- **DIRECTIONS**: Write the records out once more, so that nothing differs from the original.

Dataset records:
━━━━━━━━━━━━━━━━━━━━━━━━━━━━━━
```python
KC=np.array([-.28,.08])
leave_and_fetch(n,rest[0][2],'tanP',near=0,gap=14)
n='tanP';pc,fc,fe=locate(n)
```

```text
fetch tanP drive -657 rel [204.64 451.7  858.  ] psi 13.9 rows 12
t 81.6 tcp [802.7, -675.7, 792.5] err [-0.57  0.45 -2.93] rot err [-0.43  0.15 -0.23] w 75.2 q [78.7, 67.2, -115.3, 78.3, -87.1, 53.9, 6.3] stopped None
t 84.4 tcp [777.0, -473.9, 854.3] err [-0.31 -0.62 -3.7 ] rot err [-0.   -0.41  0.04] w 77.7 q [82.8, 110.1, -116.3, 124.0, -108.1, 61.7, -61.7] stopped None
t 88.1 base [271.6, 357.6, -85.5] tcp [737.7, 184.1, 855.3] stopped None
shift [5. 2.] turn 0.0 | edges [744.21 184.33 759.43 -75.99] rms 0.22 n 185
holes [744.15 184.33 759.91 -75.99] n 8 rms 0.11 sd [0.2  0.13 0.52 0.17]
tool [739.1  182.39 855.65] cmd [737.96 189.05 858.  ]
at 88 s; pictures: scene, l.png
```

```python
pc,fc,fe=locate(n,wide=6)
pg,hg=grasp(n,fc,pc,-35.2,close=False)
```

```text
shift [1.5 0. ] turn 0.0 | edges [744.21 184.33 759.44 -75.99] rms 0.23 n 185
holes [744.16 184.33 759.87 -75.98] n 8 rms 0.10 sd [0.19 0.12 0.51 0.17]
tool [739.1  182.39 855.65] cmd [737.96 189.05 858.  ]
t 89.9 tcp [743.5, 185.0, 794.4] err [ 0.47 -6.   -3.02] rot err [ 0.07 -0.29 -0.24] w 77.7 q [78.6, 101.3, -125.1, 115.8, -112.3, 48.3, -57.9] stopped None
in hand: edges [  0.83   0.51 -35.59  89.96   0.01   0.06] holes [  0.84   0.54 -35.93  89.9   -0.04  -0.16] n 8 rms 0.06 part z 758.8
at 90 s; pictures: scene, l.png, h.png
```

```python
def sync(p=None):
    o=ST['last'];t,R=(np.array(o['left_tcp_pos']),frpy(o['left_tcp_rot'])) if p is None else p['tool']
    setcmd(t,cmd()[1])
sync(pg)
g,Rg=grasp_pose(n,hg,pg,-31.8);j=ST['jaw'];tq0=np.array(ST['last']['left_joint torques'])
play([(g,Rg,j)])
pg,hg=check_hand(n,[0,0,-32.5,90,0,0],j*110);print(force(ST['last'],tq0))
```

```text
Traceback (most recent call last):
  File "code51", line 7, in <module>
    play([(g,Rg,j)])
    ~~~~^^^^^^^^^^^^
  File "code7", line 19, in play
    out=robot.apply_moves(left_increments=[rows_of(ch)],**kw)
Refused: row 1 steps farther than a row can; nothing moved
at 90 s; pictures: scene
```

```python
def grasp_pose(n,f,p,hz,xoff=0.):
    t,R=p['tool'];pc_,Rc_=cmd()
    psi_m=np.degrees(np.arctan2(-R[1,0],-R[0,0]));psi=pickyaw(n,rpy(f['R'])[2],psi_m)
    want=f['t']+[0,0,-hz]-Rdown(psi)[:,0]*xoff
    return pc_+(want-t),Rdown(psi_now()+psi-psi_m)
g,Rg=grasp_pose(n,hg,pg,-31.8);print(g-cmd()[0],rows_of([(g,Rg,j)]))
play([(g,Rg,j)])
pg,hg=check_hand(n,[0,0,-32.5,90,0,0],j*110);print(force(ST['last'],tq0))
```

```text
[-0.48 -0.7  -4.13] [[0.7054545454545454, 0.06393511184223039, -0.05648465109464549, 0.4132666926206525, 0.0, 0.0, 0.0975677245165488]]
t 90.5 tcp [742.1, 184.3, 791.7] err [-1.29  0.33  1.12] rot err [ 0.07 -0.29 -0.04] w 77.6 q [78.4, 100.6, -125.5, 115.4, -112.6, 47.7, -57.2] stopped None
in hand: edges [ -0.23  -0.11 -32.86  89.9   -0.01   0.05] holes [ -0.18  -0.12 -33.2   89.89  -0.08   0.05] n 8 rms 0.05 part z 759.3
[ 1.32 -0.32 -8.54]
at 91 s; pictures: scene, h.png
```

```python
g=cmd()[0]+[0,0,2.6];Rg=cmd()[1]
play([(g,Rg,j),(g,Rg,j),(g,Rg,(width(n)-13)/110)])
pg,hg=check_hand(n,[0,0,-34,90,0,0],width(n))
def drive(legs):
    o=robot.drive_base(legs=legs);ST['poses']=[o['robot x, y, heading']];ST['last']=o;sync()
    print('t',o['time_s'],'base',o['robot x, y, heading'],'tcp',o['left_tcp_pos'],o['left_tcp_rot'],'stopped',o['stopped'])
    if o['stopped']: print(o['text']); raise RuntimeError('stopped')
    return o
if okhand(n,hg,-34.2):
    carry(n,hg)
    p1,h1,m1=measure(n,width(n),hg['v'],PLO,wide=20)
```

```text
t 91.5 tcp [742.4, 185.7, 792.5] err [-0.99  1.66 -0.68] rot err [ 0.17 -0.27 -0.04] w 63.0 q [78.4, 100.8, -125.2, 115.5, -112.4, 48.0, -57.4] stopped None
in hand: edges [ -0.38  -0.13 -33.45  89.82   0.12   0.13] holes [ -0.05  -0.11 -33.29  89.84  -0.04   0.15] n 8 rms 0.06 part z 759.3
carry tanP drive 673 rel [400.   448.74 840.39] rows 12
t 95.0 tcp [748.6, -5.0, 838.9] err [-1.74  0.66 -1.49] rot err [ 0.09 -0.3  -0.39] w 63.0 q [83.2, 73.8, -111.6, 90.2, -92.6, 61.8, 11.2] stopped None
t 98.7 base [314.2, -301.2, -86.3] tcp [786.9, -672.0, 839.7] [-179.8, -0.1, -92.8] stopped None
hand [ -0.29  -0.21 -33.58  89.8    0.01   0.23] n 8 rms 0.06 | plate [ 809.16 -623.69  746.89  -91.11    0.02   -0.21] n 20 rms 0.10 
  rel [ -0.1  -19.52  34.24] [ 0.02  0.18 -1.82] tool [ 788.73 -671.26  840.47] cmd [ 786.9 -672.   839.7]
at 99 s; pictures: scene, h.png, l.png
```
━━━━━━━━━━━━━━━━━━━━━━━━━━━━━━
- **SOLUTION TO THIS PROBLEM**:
```python
KC=np.array([-.28,.08])
leave_and_fetch(n,rest[0][2],'tanP',near=0,gap=14)
n='tanP';pc,fc,fe=locate(n)
```

```text
fetch tanP drive -657 rel [204.64 451.7  858.  ] psi 13.9 rows 12
t 81.6 tcp [802.7, -675.7, 792.5] err [-0.57  0.45 -2.93] rot err [-0.43  0.15 -0.23] w 75.2 q [78.7, 67.2, -115.3, 78.3, -87.1, 53.9, 6.3] stopped None
t 84.4 tcp [777.0, -473.9, 854.3] err [-0.31 -0.62 -3.7 ] rot err [-0.   -0.41  0.04] w 77.7 q [82.8, 110.1, -116.3, 124.0, -108.1, 61.7, -61.7] stopped None
t 88.1 base [271.6, 357.6, -85.5] tcp [737.7, 184.1, 855.3] stopped None
shift [5. 2.] turn 0.0 | edges [744.21 184.33 759.43 -75.99] rms 0.22 n 185
holes [744.15 184.33 759.91 -75.99] n 8 rms 0.11 sd [0.2  0.13 0.52 0.17]
tool [739.1  182.39 855.65] cmd [737.96 189.05 858.  ]
at 88 s; pictures: scene, l.png
```

```python
pc,fc,fe=locate(n,wide=6)
pg,hg=grasp(n,fc,pc,-35.2,close=False)
```

```text
shift [1.5 0. ] turn 0.0 | edges [744.21 184.33 759.44 -75.99] rms 0.23 n 185
holes [744.16 184.33 759.87 -75.98] n 8 rms 0.10 sd [0.19 0.12 0.51 0.17]
tool [739.1  182.39 855.65] cmd [737.96 189.05 858.  ]
t 89.9 tcp [743.5, 185.0, 794.4] err [ 0.47 -6.   -3.02] rot err [ 0.07 -0.29 -0.24] w 77.7 q [78.6, 101.3, -125.1, 115.8, -112.3, 48.3, -57.9] stopped None
in hand: edges [  0.83   0.51 -35.59  89.96   0.01   0.06] holes [  0.84   0.54 -35.93  89.9   -0.04  -0.16] n 8 rms 0.06 part z 758.8
at 90 s; pictures: scene, l.png, h.png
```

```python
def sync(p=None):
    o=ST['last'];t,R=(np.array(o['left_tcp_pos']),frpy(o['left_tcp_rot'])) if p is None else p['tool']
    setcmd(t,cmd()[1])
sync(pg)
g,Rg=grasp_pose(n,hg,pg,-31.8);j=ST['jaw'];tq0=np.array(ST['last']['left_joint torques'])
play([(g,Rg,j)])
pg,hg=check_hand(n,[0,0,-32.5,90,0,0],j*110);print(force(ST['last'],tq0))
```

```text
Traceback (most recent call last):
  File "code51", line 7, in <module>
    play([(g,Rg,j)])
    ~~~~^^^^^^^^^^^^
  File "code7", line 19, in play
    out=robot.apply_moves(left_increments=[rows_of(ch)],**kw)
Refused: row 1 steps farther than a row can; nothing moved
at 90 s; pictures: scene
```

```python
def grasp_pose(n,f,p,hz,xoff=0.):
    t,R=p['tool'];pc_,Rc_=cmd()
    psi_m=np.degrees(np.arctan2(-R[1,0],-R[0,0]));psi=pickyaw(n,rpy(f['R'])[2],psi_m)
    want=f['t']+[0,0,-hz]-Rdown(psi)[:,0]*xoff
    return pc_+(want-t),Rdown(psi_now()+psi-psi_m)
g,Rg=grasp_pose(n,hg,pg,-31.8);print(g-cmd()[0],rows_of([(g,Rg,j)]))
play([(g,Rg,j)])
pg,hg=check_hand(n,[0,0,-32.5,90,0,0],j*110);print(force(ST['last'],tq0))
```

```text
[-0.48 -0.7  -4.13] [[0.7054545454545454, 0.06393511184223039, -0.05648465109464549, 0.4132666926206525, 0.0, 0.0, 0.0975677245165488]]
t 90.5 tcp [742.1, 184.3, 791.7] err [-1.29  0.33  1.12] rot err [ 0.07 -0.29 -0.04] w 77.6 q [78.4, 100.6, -125.5, 115.4, -112.6, 47.7, -57.2] stopped None
in hand: edges [ -0.23  -0.11 -32.86  89.9   -0.01   0.05] holes [ -0.18  -0.12 -33.2   89.89  -0.08   0.05] n 8 rms 0.05 part z 759.3
[ 1.32 -0.32 -8.54]
at 91 s; pictures: scene, h.png
```

```python
g=cmd()[0]+[0,0,2.6];Rg=cmd()[1]
play([(g,Rg,j),(g,Rg,j),(g,Rg,(width(n)-13)/110)])
pg,hg=check_hand(n,[0,0,-34,90,0,0],width(n))
def drive(legs):
    o=robot.drive_base(legs=legs);ST['poses']=[o['robot x, y, heading']];ST['last']=o;sync()
    print('t',o['time_s'],'base',o['robot x, y, heading'],'tcp',o['left_tcp_pos'],o['left_tcp_rot'],'stopped',o['stopped'])
    if o['stopped']: print(o['text']); raise RuntimeError('stopped')
    return o
if okhand(n,hg,-34.2):
    carry(n,hg)
    p1,h1,m1=measure(n,width(n),hg['v'],PLO,wide=20)
```

```text
t 91.5 tcp [742.4, 185.7, 792.5] err [-0.99  1.66 -0.68] rot err [ 0.17 -0.27 -0.04] w 63.0 q [78.4, 100.8, -125.2, 115.5, -112.4, 48.0, -57.4] stopped None
in hand: edges [ -0.38  -0.13 -33.45  89.82   0.12   0.13] holes [ -0.05  -0.11 -33.29  89.84  -0.04   0.15] n 8 rms 0.06 part z 759.3
carry tanP drive 673 rel [400.   448.74 840.39] rows 12
t 95.0 tcp [748.6, -5.0, 838.9] err [-1.74  0.66 -1.49] rot err [ 0.09 -0.3  -0.39] w 63.0 q [83.2, 73.8, -111.6, 90.2, -92.6, 61.8, 11.2] stopped None
t 98.7 base [314.2, -301.2, -86.3] tcp [786.9, -672.0, 839.7] [-179.8, -0.1, -92.8] stopped None
hand [ -0.29  -0.21 -33.58  89.8    0.01   0.23] n 8 rms 0.06 | plate [ 809.16 -623.69  746.89  -91.11    0.02   -0.21] n 20 rms 0.10 
  rel [ -0.1  -19.52  34.24] [ 0.02  0.18 -1.82] tool [ 788.73 -671.26  840.47] cmd [ 786.9 -672.   839.7]
at 99 s; pictures: scene, h.png, l.png
```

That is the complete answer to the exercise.